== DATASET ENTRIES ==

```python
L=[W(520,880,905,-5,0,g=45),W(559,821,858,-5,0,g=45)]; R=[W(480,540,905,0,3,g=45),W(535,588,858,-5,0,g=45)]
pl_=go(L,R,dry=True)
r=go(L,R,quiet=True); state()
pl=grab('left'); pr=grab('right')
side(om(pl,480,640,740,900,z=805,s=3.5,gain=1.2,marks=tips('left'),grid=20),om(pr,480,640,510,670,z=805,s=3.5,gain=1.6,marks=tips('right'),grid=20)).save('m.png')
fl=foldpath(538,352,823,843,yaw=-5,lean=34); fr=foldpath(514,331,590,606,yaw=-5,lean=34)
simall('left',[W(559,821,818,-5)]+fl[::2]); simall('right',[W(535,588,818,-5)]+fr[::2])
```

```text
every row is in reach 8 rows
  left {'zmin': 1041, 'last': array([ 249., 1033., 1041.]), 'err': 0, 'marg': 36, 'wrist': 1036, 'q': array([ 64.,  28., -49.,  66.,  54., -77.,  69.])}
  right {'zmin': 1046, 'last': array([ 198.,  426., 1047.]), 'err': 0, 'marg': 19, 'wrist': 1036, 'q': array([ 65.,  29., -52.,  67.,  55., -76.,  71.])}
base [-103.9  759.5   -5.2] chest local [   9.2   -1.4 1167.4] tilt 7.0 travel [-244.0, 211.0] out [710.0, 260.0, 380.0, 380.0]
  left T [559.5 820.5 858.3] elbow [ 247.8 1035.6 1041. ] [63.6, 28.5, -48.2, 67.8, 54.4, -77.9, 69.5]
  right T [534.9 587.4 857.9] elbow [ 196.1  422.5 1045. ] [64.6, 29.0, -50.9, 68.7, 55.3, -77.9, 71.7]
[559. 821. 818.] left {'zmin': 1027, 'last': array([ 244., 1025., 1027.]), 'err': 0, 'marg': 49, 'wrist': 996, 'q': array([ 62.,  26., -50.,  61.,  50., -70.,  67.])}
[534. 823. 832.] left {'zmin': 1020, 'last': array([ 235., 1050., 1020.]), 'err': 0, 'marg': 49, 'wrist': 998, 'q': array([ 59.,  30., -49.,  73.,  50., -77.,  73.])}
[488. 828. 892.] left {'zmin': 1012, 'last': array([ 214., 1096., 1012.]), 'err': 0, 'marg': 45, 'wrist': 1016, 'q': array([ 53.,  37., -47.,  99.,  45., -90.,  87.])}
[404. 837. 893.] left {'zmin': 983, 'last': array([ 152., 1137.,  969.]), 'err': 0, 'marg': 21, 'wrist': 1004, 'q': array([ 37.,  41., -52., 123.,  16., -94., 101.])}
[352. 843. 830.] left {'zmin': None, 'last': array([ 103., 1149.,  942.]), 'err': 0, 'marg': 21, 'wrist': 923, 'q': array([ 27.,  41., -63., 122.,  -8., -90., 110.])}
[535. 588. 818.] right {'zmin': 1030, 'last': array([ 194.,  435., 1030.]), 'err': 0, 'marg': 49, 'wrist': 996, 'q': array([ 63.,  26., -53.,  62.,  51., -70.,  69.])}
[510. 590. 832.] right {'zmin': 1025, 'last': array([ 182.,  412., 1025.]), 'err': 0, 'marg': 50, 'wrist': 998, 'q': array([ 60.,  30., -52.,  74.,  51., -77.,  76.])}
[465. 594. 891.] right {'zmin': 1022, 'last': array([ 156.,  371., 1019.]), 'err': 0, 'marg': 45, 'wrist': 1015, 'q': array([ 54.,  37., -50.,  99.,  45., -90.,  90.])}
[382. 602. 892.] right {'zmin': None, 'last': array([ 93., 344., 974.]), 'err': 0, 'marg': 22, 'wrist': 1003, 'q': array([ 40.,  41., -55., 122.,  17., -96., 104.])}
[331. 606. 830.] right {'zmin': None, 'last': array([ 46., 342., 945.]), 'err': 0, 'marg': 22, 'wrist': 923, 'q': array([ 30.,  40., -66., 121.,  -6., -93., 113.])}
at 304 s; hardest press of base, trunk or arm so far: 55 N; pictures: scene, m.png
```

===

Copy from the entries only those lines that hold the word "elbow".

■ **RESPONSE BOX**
  left T [559.5 820.5 858.3] elbow [ 247.8 1035.6 1041. ] [63.6, 28.5, -48.2, 67.8, 54.4, -77.9, 69.5]
  right T [534.9 587.4 857.9] elbow [ 196.1  422.5 1045. ] [64.6, 29.0, -50.9, 68.7, 55.3, -77.9, 71.7]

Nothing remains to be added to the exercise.